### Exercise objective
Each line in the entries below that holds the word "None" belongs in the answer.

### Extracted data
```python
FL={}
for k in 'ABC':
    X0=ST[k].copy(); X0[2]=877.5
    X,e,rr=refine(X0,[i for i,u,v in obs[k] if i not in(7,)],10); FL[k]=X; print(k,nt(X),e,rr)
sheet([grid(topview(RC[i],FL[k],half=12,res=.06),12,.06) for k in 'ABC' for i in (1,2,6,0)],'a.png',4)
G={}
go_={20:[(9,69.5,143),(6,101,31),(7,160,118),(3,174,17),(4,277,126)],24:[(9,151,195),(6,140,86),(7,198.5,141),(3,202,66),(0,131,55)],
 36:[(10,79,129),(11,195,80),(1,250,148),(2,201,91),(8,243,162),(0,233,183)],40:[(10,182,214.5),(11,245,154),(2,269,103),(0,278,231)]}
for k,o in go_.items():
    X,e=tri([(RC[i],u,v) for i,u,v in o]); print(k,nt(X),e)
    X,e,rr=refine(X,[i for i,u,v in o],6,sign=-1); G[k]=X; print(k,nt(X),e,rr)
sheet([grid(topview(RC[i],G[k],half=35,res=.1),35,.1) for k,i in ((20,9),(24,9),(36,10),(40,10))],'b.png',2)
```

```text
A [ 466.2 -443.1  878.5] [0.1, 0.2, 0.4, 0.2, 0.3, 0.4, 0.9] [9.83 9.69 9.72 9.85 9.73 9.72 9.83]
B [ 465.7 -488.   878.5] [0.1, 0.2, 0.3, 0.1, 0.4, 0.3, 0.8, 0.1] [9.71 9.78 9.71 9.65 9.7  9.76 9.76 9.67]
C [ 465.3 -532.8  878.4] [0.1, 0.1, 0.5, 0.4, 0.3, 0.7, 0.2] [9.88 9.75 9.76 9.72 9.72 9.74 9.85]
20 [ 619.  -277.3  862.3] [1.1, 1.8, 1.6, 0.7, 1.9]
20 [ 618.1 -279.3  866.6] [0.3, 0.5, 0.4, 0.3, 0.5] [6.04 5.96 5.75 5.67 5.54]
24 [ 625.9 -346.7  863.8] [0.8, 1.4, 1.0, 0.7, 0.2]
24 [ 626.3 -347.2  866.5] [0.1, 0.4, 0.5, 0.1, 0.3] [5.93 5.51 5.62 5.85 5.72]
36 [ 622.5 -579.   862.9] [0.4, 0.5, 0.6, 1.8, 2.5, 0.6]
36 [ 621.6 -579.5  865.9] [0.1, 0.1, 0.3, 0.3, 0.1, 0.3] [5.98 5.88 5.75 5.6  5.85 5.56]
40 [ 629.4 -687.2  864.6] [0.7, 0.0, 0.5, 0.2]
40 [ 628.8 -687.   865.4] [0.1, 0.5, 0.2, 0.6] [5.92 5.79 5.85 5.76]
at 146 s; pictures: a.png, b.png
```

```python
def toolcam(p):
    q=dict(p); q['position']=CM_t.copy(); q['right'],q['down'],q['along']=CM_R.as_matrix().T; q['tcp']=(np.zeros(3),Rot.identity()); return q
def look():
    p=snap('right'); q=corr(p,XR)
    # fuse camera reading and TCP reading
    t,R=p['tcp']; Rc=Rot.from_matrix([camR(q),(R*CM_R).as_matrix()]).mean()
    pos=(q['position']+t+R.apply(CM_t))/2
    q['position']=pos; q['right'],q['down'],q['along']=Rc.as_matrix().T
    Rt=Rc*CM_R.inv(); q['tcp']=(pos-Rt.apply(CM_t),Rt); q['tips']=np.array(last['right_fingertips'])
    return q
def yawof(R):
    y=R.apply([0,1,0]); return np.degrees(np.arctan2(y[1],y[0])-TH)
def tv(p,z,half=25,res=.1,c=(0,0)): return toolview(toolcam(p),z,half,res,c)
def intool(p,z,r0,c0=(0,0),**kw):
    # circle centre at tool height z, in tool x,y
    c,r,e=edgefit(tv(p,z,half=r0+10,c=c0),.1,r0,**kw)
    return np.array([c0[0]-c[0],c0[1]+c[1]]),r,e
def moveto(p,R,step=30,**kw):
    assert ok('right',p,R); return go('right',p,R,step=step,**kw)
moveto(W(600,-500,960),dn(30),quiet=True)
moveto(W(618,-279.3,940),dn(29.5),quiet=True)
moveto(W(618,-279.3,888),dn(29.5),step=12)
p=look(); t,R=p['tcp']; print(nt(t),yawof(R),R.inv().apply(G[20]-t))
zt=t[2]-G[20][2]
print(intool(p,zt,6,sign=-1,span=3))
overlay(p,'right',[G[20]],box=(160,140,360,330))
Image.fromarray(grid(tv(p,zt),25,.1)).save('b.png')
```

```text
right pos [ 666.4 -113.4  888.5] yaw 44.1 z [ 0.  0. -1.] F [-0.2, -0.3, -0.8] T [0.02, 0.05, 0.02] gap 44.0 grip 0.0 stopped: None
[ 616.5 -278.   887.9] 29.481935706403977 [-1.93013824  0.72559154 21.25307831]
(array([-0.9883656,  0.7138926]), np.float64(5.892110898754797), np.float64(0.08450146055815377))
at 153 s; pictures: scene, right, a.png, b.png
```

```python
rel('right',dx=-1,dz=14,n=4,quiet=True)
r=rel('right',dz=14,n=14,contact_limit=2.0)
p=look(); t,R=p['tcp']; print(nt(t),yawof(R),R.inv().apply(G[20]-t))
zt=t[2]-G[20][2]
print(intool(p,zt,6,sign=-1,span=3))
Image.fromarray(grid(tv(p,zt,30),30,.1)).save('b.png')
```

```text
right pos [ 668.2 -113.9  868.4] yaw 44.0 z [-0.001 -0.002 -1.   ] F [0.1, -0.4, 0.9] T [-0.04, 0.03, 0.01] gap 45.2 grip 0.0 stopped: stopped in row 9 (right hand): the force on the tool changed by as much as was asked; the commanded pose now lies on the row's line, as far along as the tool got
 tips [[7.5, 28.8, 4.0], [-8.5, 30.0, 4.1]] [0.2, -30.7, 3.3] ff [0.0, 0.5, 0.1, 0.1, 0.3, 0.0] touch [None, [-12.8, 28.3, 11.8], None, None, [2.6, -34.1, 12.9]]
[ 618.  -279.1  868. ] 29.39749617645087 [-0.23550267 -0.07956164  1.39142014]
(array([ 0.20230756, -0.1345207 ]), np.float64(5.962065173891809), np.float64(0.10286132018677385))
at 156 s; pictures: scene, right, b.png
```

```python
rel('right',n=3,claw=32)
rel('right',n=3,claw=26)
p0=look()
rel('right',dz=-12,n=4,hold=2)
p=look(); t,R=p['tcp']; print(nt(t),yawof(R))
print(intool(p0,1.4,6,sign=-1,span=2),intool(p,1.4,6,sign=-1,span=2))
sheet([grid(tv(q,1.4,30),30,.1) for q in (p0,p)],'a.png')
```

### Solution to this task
right pos [ 666.4 -113.4  888.5] yaw 44.1 z [ 0.  0. -1.] F [-0.2, -0.3, -0.8] T [0.02, 0.05, 0.02] gap 44.0 grip 0.0 stopped: None
 tips [[7.5, 28.8, 4.0], [-8.5, 30.0, 4.1]] [0.2, -30.7, 3.3] ff [0.0, 0.5, 0.1, 0.1, 0.3, 0.0] touch [None, [-12.8, 28.3, 11.8], None, None, [2.6, -34.1, 12.9]]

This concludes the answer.